I rise to speak on the Housing Australia Future Fund Bill 2023, the National Housing Supply and Affordability Council Bill 2023 and the Treasury Laws Amendment (Housing Measures No. 1) Bill 2023. I think every person in this place knows the housing crisis in our country is one of the most pressing issues of our time. The lack of affordable housing is adversely affecting the lives of many people in the cities and, very much, in the regions, including in my electorate of Mayo. It is a crisis that continues to grow without abatement, thwarting the ability of communities to grow and prosper. The financial burden stemming from this crisis is forcing generations into a life without homeownership, entrenching intergenerational poverty and furthering the equity divide across our country. It's hard to believe that, when I was a young woman, homeownership was a real and tangible goal, and that goal has gone. My three children really don't expect to own a home of their own. It's just not in their vision. They're educated. And yet, when I was the age of my oldest child, who is 23, I had already owned one home and I was building a second. It's just extraordinary what we've done in, really, one generation.

The government's commitment to 30,000 new social and affordable dwellings over the next five years is a step in the right direction, but I must say I don't think it goes far enough. And there's one chink in the armour, which I'm going to talk about. I'm concerned that before we actually get to those houses we're going to be in a far worse position, because unfortunately the 30,000 dwellings that have been committed to will barely replenish the National Rental Affordability Scheme, NRAS. This is going to expire, and many of its homes are going to age out before we have new homes built. We're talking about publicly available data. Around 24,000 homes are expected to age out from mid-2022 and nearly 18,000 homes from June this year.
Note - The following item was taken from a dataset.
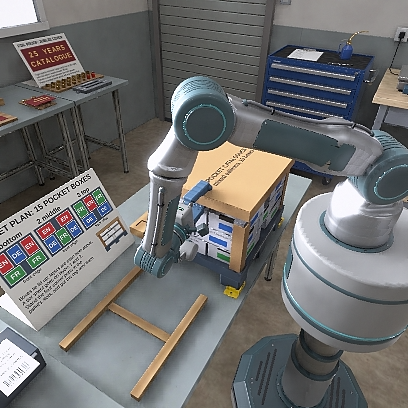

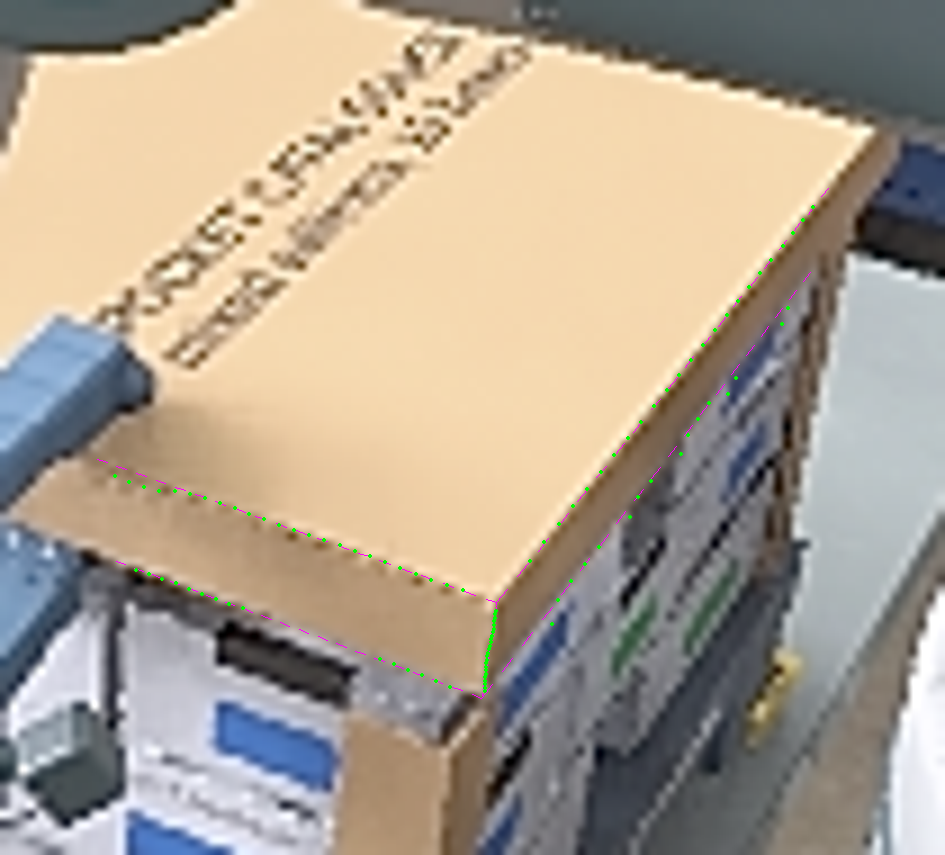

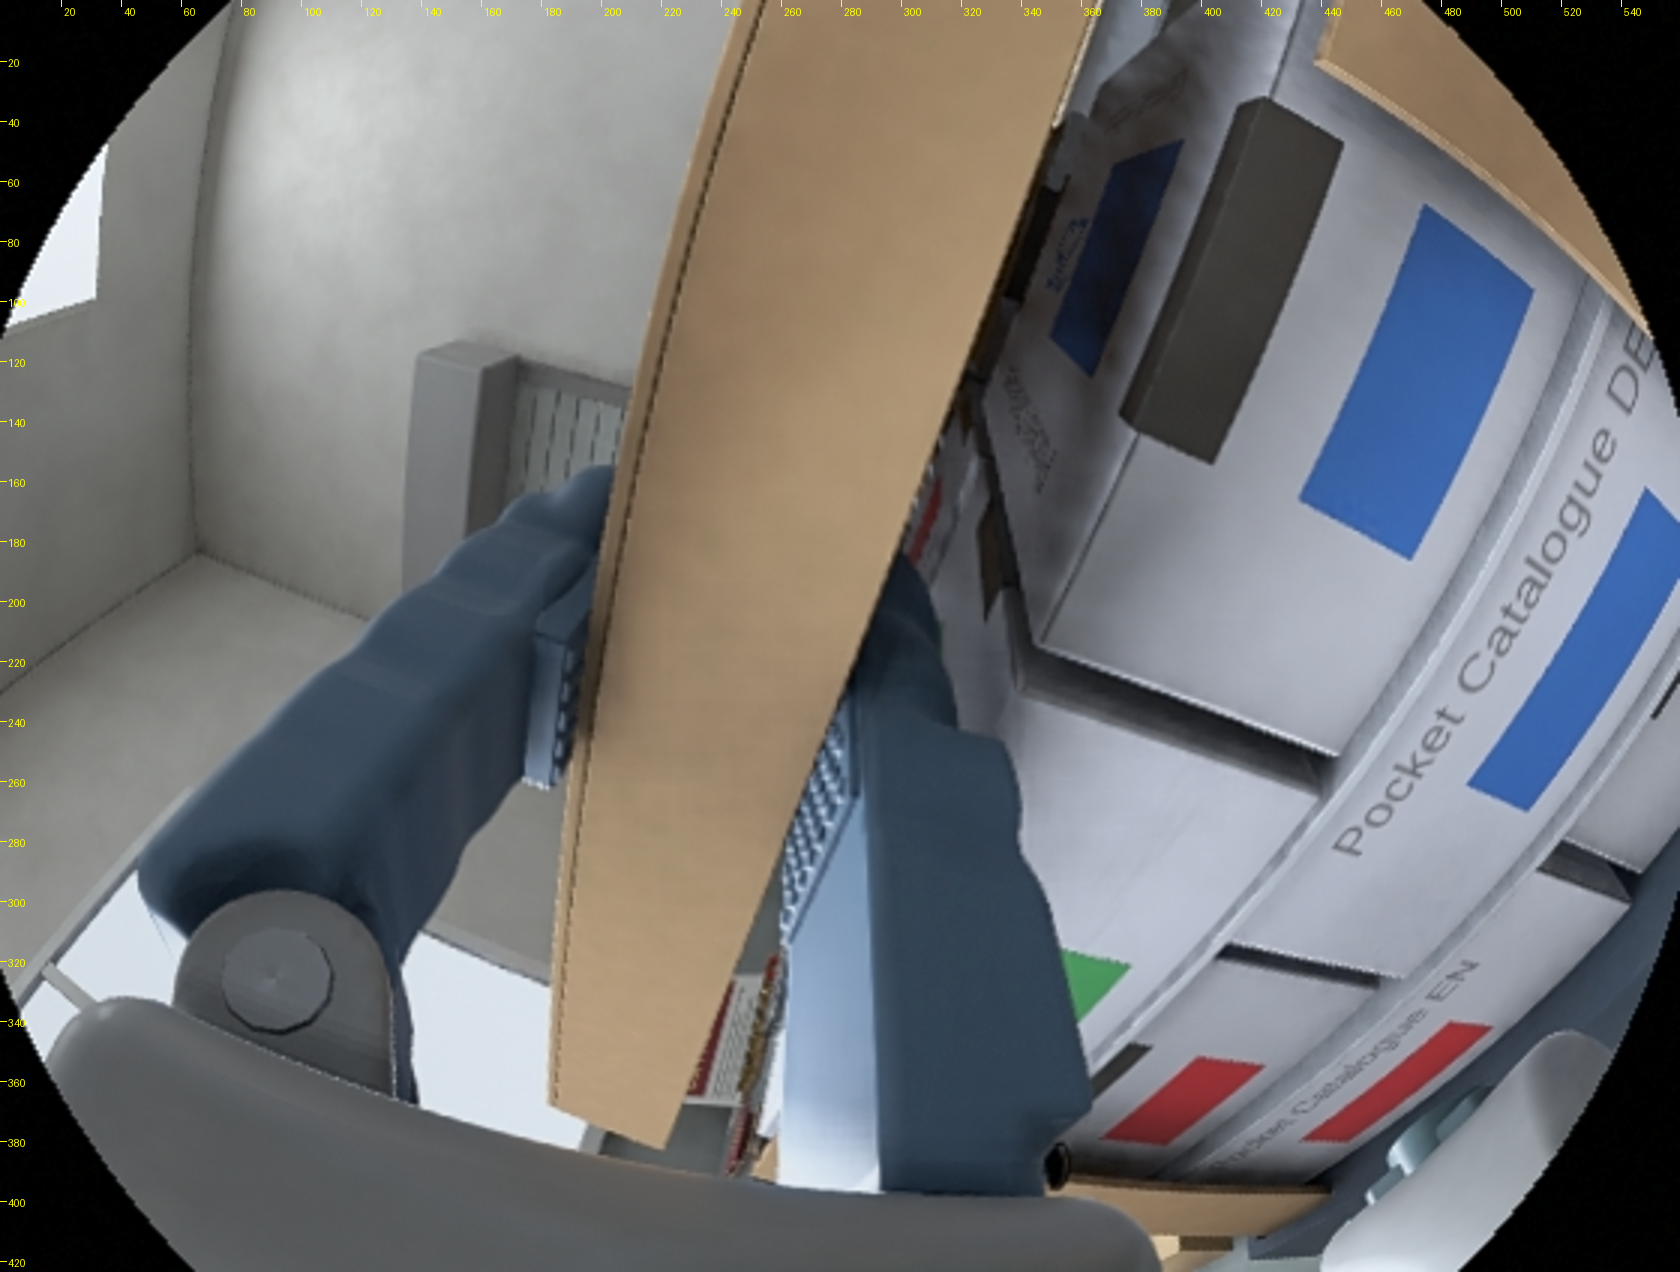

I have raised this directly with the minister. I think there's an assumption that those NRAS properties will somehow stay in the social and affordable housing bubble. I think it's really quite bullish to assume that and we could be in for some rocky waters. If we're serious about affordable housing, we need to retain these homes; otherwise we don't have a net gain. The population has increased and the pressures on households are far more acute now than, say, a decade ago, and that's before we've even considered the needs of the 162,000 people who are on the social housing list.

I think this proposal is excellent. I've got to say a big part of the problem we're trying to fix now is because around nine years ago—I think it was in the 2014 budget—we had a cut to NRAS. We weren't building any more houses, so, wherever participants were on their 10-year contract, those arrangements were going to age out. We haven't had any new housing stock, and in subsequent years we have largely had policies that have increased the demand side of housing without addressing the supply side. It's really frustrating, and none of this is an issue that has been created in the last year. We're talking about a decade of public policy that has got us to the place we are now. So, with respect to NRAS, I would say to the government: if you have contracts in place that will age out over the next couple of years and if you have willing owners of those properties—the properties are not all sitting with NGOs—why won't you have the conversations and see if you can extend those contracts for five years or so?

With trepidation, our nation is openly discussing the impossible increases in the cost of living and the very real risk of increasing household debt. One thing that I don't think we're talking enough about is the mortgage cliff that is coming this year for so many homeowners, particularly homeowners in the first two or three years of their mortgage who locked in interest rates through to this year because of the Reserve Bank's announcements that there would be no movement on interest rates until 2024. My goodness, how wrong we were there! In my community there's real concern about people moving off their fixed rates and onto the current rates. With the most recent announcement by the Reserve Bank that we're potentially going to see more interest rate rises, there's a real fear of a recession. Analysis by KPMG suggests that approximately 800,000 loans taken out by people who took advantage of the record low fixed interest rates in 2020 and 2021 will be hit with a mortgage repayment cliff. As I said, many of these loans were taken out on the advice of our own Reserve Bank governor, but we have an impending financial disaster of proportions not seen in our recent history. In fact, I was watching a video last night where people were comparing the current situation to 1990. I was a young person in 1990; I was just 18 years of age. I remember those huge interest rates and many people selling their home because they just couldn't afford the mortgage repayments.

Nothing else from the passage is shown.